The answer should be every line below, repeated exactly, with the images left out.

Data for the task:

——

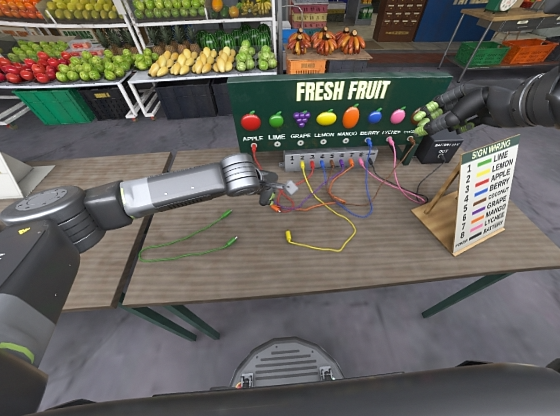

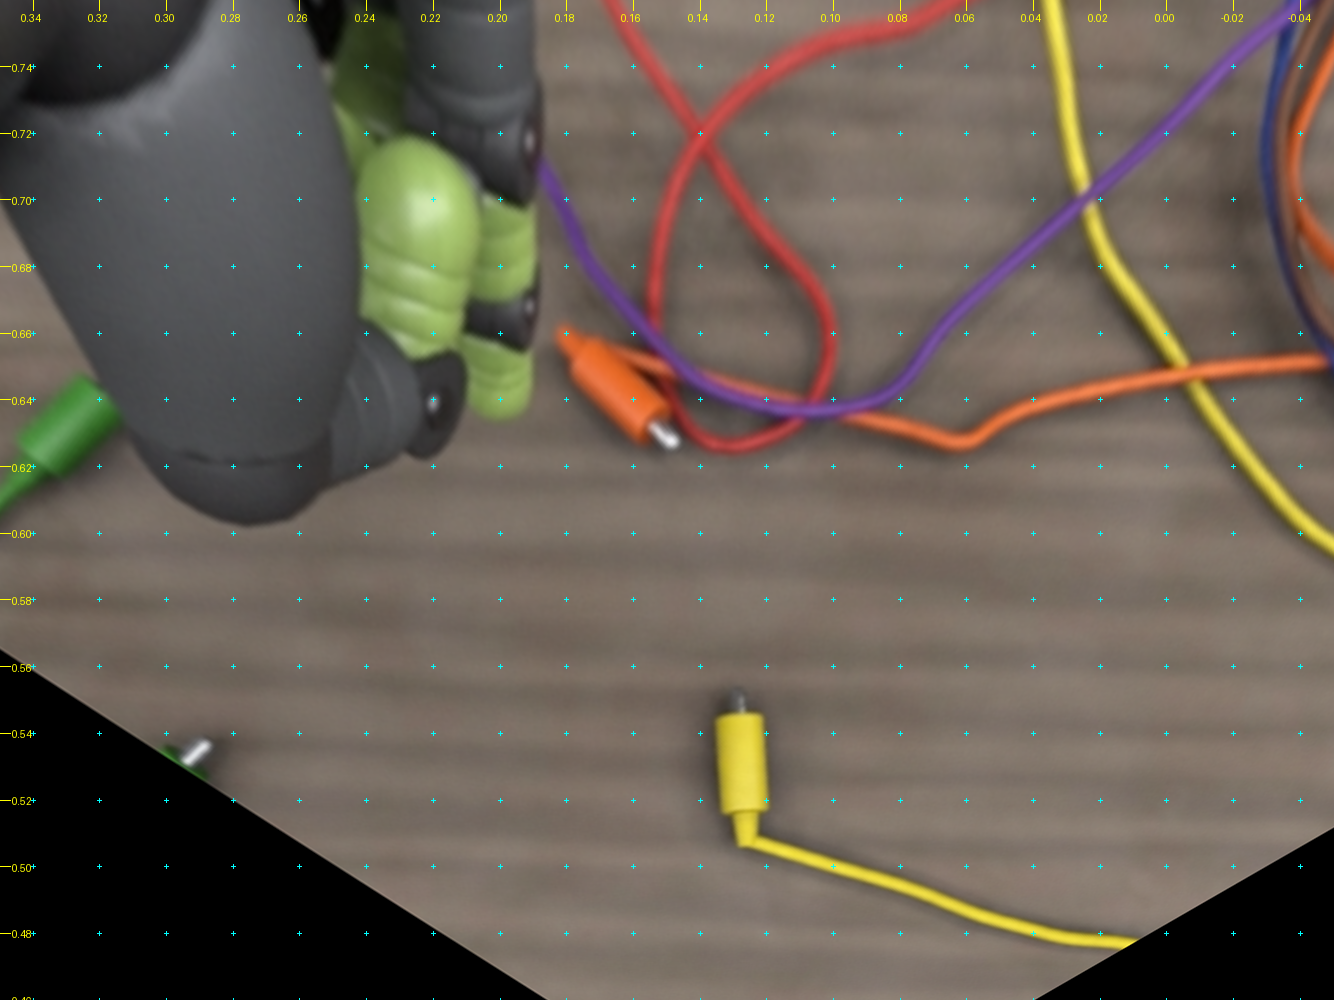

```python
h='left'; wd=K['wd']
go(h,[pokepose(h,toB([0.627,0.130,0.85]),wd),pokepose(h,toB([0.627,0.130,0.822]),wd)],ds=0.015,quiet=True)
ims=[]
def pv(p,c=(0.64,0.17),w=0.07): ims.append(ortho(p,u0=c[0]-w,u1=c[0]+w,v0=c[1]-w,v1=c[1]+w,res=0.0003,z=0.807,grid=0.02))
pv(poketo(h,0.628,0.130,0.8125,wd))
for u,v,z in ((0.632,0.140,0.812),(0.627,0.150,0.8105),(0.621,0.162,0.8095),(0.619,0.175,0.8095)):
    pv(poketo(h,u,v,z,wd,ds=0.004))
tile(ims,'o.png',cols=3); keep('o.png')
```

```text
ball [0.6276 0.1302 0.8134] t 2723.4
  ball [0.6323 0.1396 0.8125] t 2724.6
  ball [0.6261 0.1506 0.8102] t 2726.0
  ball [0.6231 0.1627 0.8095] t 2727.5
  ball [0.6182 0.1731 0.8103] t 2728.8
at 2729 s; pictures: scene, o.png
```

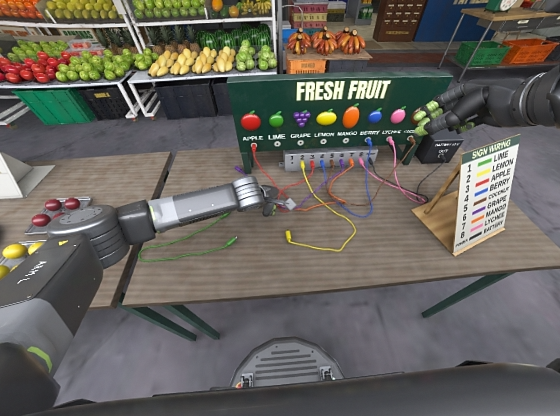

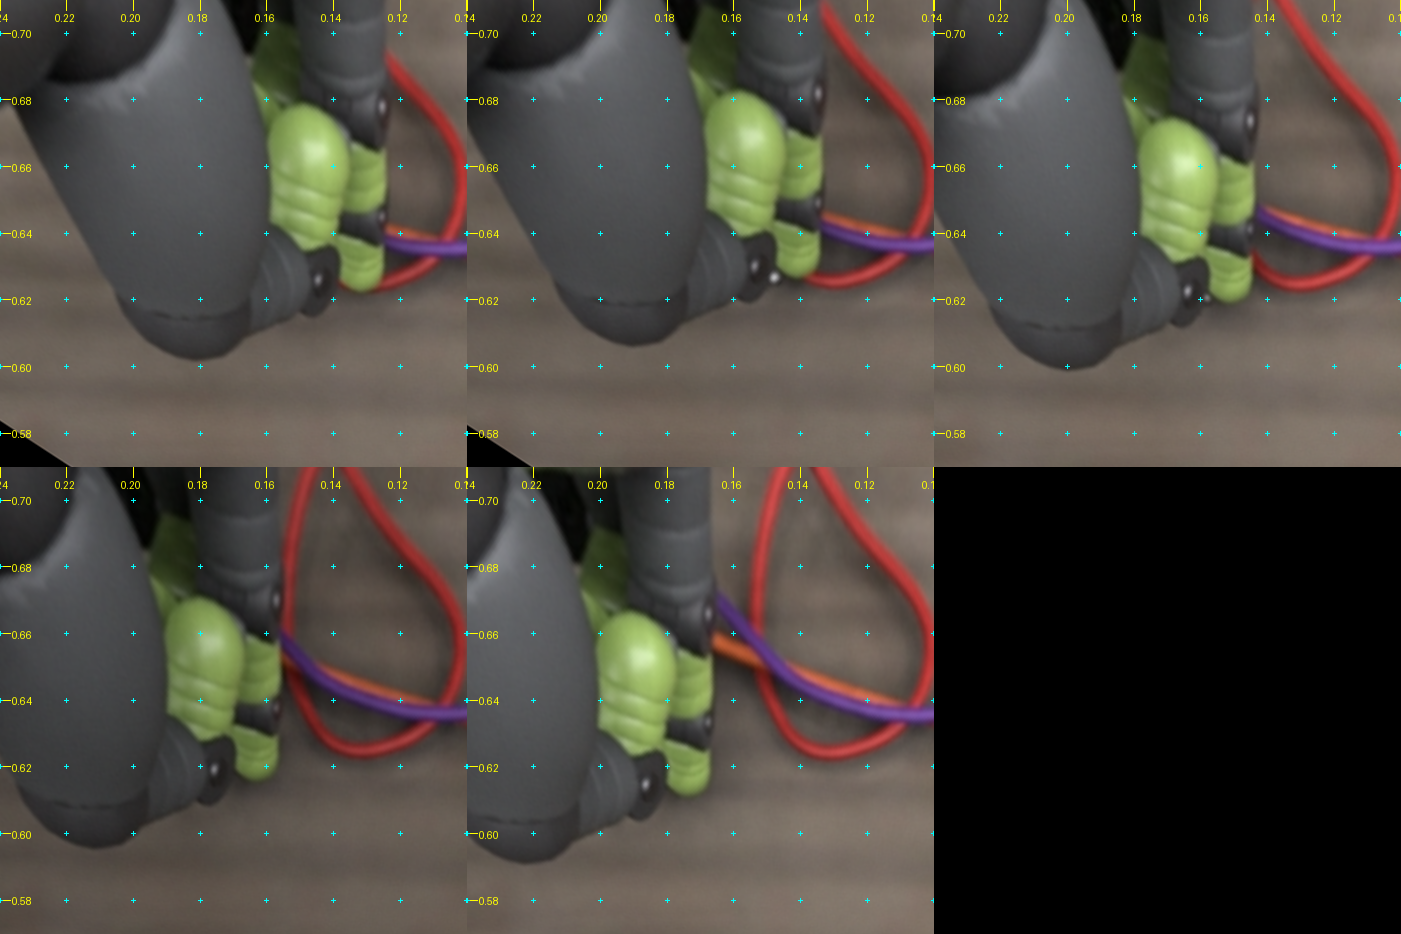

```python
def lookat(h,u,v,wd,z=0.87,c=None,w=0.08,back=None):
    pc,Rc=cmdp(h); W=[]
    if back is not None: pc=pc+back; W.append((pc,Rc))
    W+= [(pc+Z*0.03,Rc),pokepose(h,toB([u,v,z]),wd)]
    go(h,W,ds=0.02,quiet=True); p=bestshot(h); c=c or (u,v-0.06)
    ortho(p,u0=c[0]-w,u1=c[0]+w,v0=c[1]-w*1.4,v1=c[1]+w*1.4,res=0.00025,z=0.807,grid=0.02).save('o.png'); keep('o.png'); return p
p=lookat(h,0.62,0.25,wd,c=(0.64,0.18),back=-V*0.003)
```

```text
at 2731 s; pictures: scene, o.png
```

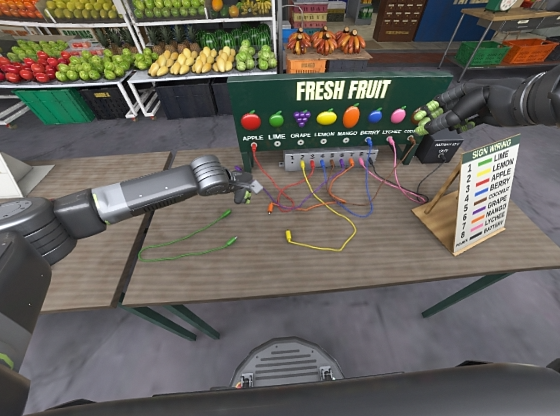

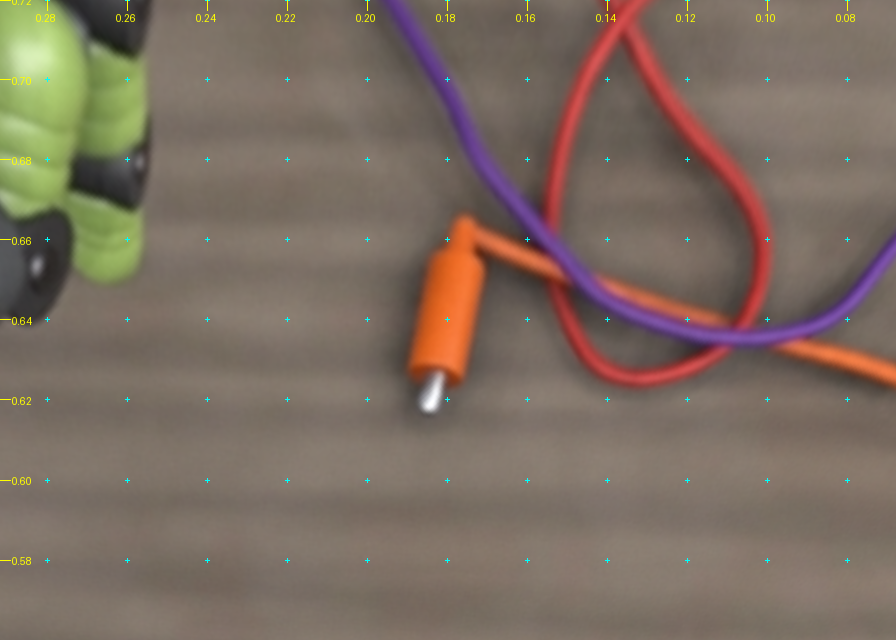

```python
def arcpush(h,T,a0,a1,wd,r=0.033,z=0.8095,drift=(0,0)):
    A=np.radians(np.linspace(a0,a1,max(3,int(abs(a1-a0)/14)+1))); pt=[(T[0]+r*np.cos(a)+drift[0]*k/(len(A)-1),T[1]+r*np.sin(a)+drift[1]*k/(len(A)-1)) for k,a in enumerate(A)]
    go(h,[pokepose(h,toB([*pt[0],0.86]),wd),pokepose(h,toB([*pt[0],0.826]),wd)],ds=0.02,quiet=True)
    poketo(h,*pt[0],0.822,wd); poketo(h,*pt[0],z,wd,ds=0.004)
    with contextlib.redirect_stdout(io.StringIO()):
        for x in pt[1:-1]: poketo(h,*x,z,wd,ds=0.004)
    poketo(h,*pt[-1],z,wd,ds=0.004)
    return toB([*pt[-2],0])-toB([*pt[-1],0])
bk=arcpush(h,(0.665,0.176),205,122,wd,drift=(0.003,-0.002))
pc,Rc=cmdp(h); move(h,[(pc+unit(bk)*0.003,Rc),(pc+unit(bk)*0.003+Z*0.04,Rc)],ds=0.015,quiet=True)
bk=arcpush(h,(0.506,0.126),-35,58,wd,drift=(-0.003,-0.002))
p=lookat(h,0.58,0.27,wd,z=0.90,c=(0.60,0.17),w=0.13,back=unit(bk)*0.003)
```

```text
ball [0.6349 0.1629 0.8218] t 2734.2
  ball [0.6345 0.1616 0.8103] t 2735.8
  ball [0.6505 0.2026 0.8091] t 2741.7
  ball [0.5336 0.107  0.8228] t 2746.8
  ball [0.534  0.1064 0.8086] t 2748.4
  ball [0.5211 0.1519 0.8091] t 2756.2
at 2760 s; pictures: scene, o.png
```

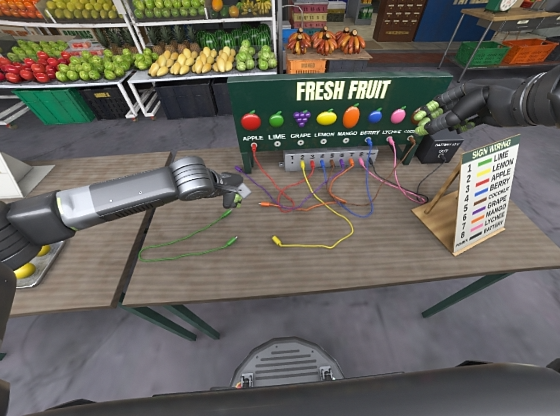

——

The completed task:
```python
h='left'; wd=K['wd']
go(h,[pokepose(h,toB([0.627,0.130,0.85]),wd),pokepose(h,toB([0.627,0.130,0.822]),wd)],ds=0.015,quiet=True)
ims=[]
def pv(p,c=(0.64,0.17),w=0.07): ims.append(ortho(p,u0=c[0]-w,u1=c[0]+w,v0=c[1]-w,v1=c[1]+w,res=0.0003,z=0.807,grid=0.02))
pv(poketo(h,0.628,0.130,0.8125,wd))
for u,v,z in ((0.632,0.140,0.812),(0.627,0.150,0.8105),(0.621,0.162,0.8095),(0.619,0.175,0.8095)):
    pv(poketo(h,u,v,z,wd,ds=0.004))
tile(ims,'o.png',cols=3); keep('o.png')
```

```text
ball [0.6276 0.1302 0.8134] t 2723.4
  ball [0.6323 0.1396 0.8125] t 2724.6
  ball [0.6261 0.1506 0.8102] t 2726.0
  ball [0.6231 0.1627 0.8095] t 2727.5
  ball [0.6182 0.1731 0.8103] t 2728.8
at 2729 s; pictures: scene, o.png
```



```python
def lookat(h,u,v,wd,z=0.87,c=None,w=0.08,back=None):
    pc,Rc=cmdp(h); W=[]
    if back is not None: pc=pc+back; W.append((pc,Rc))
    W+= [(pc+Z*0.03,Rc),pokepose(h,toB([u,v,z]),wd)]
    go(h,W,ds=0.02,quiet=True); p=bestshot(h); c=c or (u,v-0.06)
    ortho(p,u0=c[0]-w,u1=c[0]+w,v0=c[1]-w*1.4,v1=c[1]+w*1.4,res=0.00025,z=0.807,grid=0.02).save('o.png'); keep('o.png'); return p
p=lookat(h,0.62,0.25,wd,c=(0.64,0.18),back=-V*0.003)
```

```text
at 2731 s; pictures: scene, o.png
```



```python
def arcpush(h,T,a0,a1,wd,r=0.033,z=0.8095,drift=(0,0)):
    A=np.radians(np.linspace(a0,a1,max(3,int(abs(a1-a0)/14)+1))); pt=[(T[0]+r*np.cos(a)+drift[0]*k/(len(A)-1),T[1]+r*np.sin(a)+drift[1]*k/(len(A)-1)) for k,a in enumerate(A)]
    go(h,[pokepose(h,toB([*pt[0],0.86]),wd),pokepose(h,toB([*pt[0],0.826]),wd)],ds=0.02,quiet=True)
    poketo(h,*pt[0],0.822,wd); poketo(h,*pt[0],z,wd,ds=0.004)
    with contextlib.redirect_stdout(io.StringIO()):
        for x in pt[1:-1]: poketo(h,*x,z,wd,ds=0.004)
    poketo(h,*pt[-1],z,wd,ds=0.004)
    return toB([*pt[-2],0])-toB([*pt[-1],0])
bk=arcpush(h,(0.665,0.176),205,122,wd,drift=(0.003,-0.002))
pc,Rc=cmdp(h); move(h,[(pc+unit(bk)*0.003,Rc),(pc+unit(bk)*0.003+Z*0.04,Rc)],ds=0.015,quiet=True)
bk=arcpush(h,(0.506,0.126),-35,58,wd,drift=(-0.003,-0.002))
p=lookat(h,0.58,0.27,wd,z=0.90,c=(0.60,0.17),w=0.13,back=unit(bk)*0.003)
```

```text
ball [0.6349 0.1629 0.8218] t 2734.2
  ball [0.6345 0.1616 0.8103] t 2735.8
  ball [0.6505 0.2026 0.8091] t 2741.7
  ball [0.5336 0.107  0.8228] t 2746.8
  ball [0.534  0.1064 0.8086] t 2748.4
  ball [0.5211 0.1519 0.8091] t 2756.2
at 2760 s; pictures: scene, o.png
```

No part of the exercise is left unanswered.